Mr Hollande’s carefully chosen words contrast with the more blunt tone of his prime minister, Manuel Valls, who argued in the first months of this year that Germany’s migration proposals were “unsustainable in the long term” and a threat to European stability.

In addition, Mr Valls said France rejected a permanent relocation mechanism and would not accept any more than the 30,000 asylum seekers over two years it signed up to last year.

Bild asked if, given Germany accepted one million asylum seekers last year, the French contribution classified as "European solidarity".

Fair share

In response, Mr Hollande insisted that France was taking its fair share and that it had accepted about 80,000 asylum seekers in total last year.
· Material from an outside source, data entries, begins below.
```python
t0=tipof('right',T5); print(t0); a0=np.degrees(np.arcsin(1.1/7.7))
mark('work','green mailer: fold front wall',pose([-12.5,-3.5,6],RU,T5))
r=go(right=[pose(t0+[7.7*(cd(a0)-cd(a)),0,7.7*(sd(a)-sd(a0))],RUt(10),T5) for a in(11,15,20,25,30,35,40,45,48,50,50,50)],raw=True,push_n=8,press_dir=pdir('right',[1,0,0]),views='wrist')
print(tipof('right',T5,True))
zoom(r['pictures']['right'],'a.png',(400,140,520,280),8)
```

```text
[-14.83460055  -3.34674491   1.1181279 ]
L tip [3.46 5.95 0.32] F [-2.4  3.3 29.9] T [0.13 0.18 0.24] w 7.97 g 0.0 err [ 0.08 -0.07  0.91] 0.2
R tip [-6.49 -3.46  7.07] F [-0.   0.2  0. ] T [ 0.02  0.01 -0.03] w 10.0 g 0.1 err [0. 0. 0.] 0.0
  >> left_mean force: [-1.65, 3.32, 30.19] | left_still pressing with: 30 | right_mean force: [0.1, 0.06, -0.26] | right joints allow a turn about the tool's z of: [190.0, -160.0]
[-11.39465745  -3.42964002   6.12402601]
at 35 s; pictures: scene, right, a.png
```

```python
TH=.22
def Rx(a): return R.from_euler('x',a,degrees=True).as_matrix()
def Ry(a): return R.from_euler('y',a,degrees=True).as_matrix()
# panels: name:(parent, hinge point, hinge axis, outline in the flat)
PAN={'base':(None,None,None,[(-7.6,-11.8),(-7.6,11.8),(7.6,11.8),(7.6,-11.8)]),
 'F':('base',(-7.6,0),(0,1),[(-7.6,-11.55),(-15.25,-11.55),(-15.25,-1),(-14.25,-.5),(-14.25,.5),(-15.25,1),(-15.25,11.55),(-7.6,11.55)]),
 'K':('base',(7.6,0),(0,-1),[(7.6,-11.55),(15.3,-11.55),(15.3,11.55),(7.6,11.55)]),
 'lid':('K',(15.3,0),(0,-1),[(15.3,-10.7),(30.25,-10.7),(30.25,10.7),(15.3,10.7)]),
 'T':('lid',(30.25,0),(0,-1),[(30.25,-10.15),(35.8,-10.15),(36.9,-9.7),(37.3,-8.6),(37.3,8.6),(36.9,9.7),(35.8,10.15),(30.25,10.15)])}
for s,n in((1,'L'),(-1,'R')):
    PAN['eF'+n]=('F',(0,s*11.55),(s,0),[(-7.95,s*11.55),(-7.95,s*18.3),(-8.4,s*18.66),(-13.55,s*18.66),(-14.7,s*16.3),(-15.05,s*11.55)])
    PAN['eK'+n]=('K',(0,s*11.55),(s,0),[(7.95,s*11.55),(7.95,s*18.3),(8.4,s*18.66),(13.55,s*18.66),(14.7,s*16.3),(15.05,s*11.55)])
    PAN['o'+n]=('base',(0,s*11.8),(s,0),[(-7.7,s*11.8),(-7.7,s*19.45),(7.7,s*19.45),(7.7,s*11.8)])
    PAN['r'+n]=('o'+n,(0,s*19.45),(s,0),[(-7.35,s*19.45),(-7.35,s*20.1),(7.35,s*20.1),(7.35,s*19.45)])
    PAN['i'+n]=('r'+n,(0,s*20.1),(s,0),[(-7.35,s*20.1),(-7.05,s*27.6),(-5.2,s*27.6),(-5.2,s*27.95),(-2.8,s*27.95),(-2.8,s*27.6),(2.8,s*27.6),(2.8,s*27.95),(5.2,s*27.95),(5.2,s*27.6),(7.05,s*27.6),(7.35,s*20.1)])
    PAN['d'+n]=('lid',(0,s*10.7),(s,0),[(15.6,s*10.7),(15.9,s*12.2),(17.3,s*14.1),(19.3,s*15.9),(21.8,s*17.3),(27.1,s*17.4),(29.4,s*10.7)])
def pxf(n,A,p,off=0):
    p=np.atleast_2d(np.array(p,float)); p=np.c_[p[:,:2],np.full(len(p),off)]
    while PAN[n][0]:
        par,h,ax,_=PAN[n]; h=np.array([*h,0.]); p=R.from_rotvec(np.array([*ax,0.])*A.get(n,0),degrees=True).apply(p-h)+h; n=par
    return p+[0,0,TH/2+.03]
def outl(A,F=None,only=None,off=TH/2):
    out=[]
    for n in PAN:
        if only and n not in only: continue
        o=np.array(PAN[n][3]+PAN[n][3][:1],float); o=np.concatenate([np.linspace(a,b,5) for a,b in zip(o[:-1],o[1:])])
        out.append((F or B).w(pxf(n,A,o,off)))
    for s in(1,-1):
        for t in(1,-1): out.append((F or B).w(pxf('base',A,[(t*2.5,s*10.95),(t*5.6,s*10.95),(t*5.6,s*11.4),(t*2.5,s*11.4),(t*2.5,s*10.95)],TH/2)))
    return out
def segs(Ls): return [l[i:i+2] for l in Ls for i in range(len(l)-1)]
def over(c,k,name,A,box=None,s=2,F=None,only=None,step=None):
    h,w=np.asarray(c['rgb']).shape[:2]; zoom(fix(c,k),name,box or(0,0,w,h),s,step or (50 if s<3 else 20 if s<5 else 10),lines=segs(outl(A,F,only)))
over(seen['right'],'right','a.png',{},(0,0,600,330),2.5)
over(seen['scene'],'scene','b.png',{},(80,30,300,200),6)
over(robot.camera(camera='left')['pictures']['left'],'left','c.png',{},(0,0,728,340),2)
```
France’s Socialist president said Europe’s crises had closed an initial personal gap with Dr Merkel, leader of Germany’s centre-right Christian Democratic Union.

But after a series of violent Islamist attacks – twice in Paris, Brussels and northern Africa – he said it was “unbearable” that Europe had yet agreed closer intelligence sharing.

“In the end we [in Europe] always succeed in finding a solution . . . but we always have to pay a high price for the time lost,” Mr Hollande said.

Meanwhile, Germany has said it will consider lifting its temporary border controls with Austria in May, after eight months, should the number of migrants continue to drop.

“We would not extend the border controls beyond May 12th if the numbers remain this low,” Thomas de Maizière, federal interior minister, told Austria’s ORF broadcaster.

Controls introduced

Germany introduced the controls last September, when more than 10,000 migrants were arriving daily into the country, many fleeing violent conflicts in Syria, Afghanistan and Iraq.

Mr de Maizière said the number of asylum-seekers had plunged in February, following border clampdowns by Austria and other countries along the Balkan route. These measures were criticised by Berlin at the time.

Ahead of today’s Franco-German meeting, a poll by the French Ifop agency suggests that two-thirds of Germans and 72 per cent of French people favour an end to the Schengen open-borders arrangement.

In Italy, for years on the front lines of the migration crisis, that number was 60 per cent.